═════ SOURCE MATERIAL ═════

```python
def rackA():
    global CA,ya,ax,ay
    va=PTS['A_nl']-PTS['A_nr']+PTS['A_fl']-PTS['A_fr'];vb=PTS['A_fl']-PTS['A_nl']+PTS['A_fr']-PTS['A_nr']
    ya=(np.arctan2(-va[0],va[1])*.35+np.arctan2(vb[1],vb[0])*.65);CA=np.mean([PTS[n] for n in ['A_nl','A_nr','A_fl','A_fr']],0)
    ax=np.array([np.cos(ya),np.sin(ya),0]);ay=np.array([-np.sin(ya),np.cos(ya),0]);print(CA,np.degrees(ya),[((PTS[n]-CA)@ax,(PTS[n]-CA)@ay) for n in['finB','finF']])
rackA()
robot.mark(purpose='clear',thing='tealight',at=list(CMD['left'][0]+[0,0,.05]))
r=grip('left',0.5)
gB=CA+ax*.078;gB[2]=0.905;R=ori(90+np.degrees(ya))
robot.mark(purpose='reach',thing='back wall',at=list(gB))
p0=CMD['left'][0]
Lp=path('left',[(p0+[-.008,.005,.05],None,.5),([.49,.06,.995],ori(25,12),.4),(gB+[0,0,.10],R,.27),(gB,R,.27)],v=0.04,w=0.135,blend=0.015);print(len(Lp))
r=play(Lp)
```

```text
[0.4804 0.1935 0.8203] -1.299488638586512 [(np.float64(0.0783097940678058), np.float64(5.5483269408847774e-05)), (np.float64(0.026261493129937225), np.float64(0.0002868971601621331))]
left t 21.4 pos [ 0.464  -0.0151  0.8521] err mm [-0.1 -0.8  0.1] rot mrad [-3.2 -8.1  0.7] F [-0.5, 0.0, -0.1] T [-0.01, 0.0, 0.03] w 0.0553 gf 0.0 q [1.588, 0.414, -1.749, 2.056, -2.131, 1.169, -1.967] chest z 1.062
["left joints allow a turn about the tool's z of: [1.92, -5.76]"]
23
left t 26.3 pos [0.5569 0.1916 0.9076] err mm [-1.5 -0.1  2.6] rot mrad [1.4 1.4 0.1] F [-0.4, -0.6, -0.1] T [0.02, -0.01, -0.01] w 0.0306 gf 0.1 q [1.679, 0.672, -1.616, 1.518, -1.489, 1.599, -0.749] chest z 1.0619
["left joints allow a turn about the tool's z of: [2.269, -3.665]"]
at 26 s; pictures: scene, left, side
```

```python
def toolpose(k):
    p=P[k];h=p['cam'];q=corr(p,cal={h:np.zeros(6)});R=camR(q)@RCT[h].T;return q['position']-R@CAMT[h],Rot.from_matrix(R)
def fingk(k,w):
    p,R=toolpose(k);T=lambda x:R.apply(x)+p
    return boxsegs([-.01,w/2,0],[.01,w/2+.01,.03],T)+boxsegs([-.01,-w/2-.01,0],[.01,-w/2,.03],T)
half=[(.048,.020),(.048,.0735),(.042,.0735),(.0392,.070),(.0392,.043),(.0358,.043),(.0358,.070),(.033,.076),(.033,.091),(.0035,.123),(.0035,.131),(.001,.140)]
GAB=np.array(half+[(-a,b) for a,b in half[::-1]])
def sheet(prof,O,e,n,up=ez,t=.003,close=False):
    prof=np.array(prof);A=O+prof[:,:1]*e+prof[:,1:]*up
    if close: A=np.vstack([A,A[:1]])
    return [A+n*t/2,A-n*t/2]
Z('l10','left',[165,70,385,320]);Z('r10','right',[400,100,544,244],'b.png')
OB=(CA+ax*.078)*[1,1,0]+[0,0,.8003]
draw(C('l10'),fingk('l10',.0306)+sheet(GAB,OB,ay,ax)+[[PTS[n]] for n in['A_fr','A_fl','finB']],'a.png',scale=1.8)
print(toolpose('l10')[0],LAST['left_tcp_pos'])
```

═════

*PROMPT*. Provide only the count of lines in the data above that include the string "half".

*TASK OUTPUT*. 2